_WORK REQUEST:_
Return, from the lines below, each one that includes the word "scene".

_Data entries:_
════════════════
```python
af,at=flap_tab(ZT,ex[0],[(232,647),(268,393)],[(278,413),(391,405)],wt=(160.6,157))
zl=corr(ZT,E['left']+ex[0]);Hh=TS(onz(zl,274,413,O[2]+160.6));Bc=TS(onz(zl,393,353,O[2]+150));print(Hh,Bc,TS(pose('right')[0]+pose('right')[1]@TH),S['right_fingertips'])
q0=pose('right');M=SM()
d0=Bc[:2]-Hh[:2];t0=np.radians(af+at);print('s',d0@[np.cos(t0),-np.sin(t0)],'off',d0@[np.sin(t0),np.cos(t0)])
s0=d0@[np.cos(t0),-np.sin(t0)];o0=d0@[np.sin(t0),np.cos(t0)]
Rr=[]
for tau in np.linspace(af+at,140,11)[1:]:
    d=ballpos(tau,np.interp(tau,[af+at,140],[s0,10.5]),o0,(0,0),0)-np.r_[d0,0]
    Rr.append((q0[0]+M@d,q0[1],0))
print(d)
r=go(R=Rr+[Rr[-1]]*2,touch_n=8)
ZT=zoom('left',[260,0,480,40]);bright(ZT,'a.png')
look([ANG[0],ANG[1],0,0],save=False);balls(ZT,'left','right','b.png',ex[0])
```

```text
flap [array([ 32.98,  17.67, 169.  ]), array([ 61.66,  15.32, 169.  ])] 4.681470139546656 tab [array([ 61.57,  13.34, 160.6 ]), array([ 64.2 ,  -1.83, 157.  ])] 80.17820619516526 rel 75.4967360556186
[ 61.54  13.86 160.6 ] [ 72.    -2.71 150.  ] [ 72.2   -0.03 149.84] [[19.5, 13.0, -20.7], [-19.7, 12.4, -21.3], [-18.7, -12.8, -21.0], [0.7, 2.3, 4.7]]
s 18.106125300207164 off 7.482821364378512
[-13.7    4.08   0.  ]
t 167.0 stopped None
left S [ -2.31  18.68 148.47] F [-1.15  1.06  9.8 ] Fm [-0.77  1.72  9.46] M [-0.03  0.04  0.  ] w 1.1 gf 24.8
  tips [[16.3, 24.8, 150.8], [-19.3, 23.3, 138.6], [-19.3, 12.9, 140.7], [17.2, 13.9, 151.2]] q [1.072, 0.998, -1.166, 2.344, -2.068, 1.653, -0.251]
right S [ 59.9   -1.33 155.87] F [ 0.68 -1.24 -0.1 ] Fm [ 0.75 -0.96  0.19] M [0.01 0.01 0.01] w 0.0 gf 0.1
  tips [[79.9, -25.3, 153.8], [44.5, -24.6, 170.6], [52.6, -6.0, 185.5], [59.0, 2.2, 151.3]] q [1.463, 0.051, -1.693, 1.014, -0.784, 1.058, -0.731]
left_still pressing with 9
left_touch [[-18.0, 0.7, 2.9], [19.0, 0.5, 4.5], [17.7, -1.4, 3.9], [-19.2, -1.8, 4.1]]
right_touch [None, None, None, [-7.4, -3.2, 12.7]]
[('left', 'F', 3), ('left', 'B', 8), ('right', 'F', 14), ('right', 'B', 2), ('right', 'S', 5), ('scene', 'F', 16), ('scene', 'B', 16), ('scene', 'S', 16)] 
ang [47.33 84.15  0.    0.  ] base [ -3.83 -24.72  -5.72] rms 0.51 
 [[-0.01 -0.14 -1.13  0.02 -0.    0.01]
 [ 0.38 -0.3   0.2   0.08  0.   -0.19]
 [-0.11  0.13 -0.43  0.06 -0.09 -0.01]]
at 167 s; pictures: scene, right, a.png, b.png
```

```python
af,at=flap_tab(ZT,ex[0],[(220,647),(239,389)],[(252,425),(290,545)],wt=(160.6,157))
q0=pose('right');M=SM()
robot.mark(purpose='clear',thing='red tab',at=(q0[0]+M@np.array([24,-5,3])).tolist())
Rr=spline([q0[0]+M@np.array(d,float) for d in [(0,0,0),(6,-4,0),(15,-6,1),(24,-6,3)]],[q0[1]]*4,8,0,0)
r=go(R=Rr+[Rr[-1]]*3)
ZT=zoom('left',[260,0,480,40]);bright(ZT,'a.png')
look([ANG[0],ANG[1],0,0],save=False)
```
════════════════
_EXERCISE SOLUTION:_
[('left', 'F', 3), ('left', 'B', 8), ('right', 'F', 14), ('right', 'B', 2), ('right', 'S', 5), ('scene', 'F', 16), ('scene', 'B', 16), ('scene', 'S', 16)] 
at 167 s; pictures: scene, right, a.png, b.png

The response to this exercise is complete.